Santa’s awkward younger son has to deliver an overlooked gift so that Christmas can be saved. Excellent, quirky and gently-subversive animation with heart and brains, delivering slapstick, pathos and some flashes of dark humour. Lots to enjoy, including shout-outs to other Aardman characters.
A failing circus buys a pregnant elephant; her baby has huge ears, allowing it to fly. Ambitious but mostly soulless attempt to make a non-musical live-action/CG remake of the 1941 original. Some heart, but this is mostly anodyne and clean, lacking the dark inventive touch of early Burton.
A grizzled baseball scout takes a road trip with his ambitious lawyer daughter. There’s nothing original in this sports/family/romance hybrid, but everything works fine; a professional job all around. Another Eastwood meditation on ageing, with a fine supporting cast.
A boy lives in a railway station clock. Splendid family adventure, as well as a love letter to early cinema.
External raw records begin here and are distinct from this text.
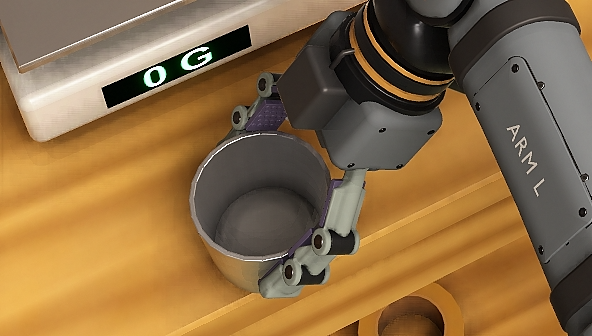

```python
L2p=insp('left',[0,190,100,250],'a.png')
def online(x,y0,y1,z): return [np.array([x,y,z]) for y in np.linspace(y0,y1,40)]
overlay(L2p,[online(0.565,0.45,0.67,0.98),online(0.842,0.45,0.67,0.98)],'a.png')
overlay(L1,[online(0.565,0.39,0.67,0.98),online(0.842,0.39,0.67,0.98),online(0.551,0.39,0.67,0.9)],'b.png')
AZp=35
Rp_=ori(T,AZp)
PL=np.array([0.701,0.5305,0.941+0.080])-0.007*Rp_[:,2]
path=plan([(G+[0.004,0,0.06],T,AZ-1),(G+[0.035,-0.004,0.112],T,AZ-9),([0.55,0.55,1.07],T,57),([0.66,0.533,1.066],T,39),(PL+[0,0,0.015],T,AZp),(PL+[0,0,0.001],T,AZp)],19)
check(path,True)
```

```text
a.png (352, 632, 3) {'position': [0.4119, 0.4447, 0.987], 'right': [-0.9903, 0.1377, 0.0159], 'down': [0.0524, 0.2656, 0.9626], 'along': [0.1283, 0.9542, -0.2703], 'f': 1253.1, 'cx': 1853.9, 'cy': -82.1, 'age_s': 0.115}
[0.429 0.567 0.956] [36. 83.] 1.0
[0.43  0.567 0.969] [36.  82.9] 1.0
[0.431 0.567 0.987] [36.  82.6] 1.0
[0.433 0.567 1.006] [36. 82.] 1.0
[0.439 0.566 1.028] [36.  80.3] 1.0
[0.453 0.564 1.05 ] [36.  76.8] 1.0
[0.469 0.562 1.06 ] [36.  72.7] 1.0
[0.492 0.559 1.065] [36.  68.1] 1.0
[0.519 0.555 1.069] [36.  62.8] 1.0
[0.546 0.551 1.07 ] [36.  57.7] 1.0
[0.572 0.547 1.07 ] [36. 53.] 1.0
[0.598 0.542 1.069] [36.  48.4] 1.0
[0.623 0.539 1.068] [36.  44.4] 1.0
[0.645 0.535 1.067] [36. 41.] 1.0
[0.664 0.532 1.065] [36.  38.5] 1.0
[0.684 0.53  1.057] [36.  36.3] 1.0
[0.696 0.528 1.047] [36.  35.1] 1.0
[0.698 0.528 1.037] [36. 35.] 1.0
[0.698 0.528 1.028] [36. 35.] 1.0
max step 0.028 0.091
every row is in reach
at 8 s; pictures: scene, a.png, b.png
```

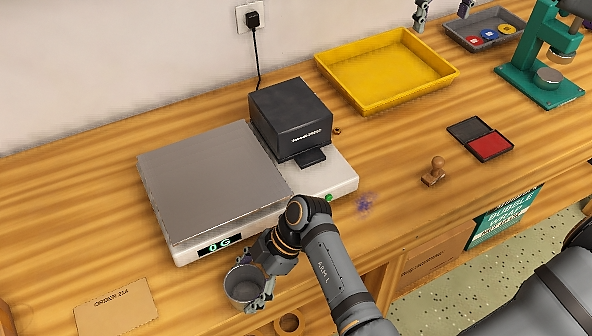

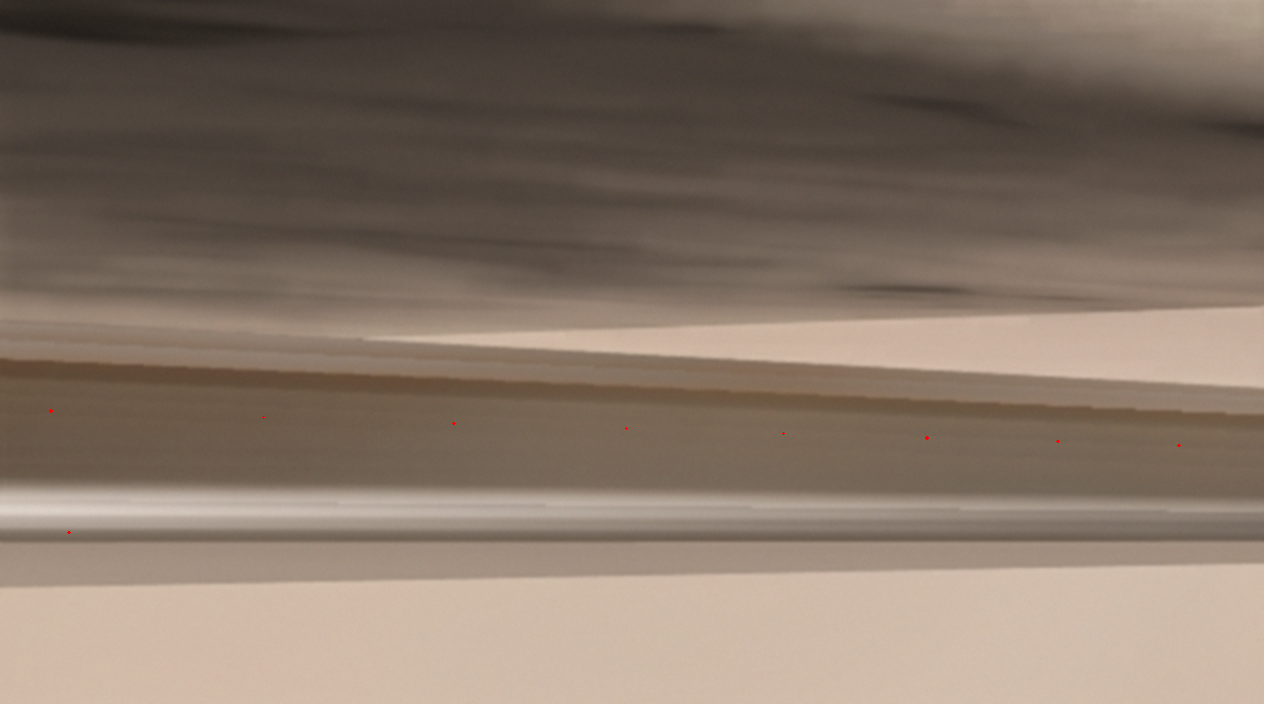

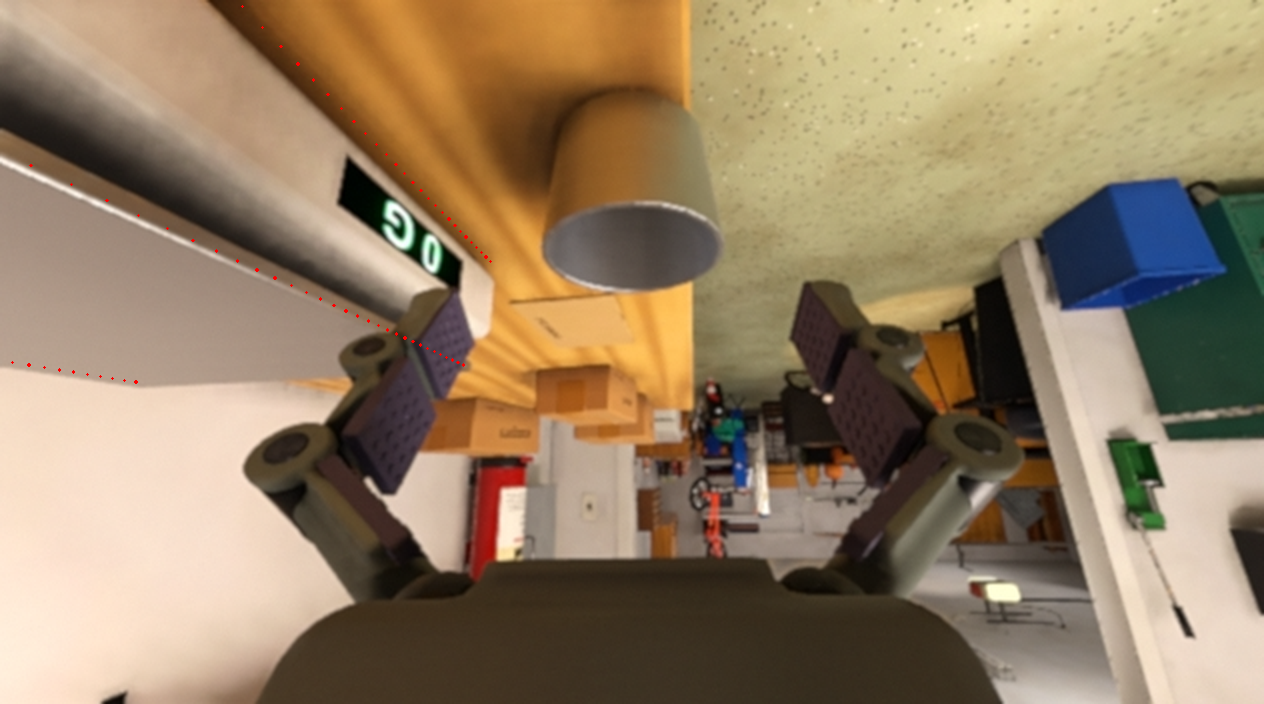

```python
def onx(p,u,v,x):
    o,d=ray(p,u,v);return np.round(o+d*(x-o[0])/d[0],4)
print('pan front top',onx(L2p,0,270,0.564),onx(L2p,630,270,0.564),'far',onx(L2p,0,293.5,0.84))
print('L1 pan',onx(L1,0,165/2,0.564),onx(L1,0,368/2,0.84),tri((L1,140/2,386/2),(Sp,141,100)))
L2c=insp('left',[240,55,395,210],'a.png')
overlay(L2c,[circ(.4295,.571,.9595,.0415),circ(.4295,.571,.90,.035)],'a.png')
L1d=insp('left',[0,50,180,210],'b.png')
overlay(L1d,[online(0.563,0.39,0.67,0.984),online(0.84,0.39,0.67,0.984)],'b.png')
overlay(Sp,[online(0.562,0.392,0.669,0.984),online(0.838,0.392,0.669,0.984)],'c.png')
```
Scorsese enjoying playing in a new genre and with some fresh cinematic toys, not least the remarkable use of 3D. Hugely recommended.
After setting a trap to catch Santa, two squabbling siblings have to help him save Christmas. Patchy Yuletide offering with few surprises. Russell does what he can with an indifferent script, but this is no classic.
Paddington ends up in prison after being wrongly convicted of a treasure map theft. Machine-tooled sequel balancing community spirit, slapstick, musical numbers and a climactic train chase. Expertly done, with a fine cast, especially a gleeful Hugh Grant.
An ex-con has to restore his relationship with his son by rescuing Santa and Christmas. Modest but quirky Brit festive flick which goes for the usual emotional gubbins but scores with some appealing casting, and decent poo and fart jokes.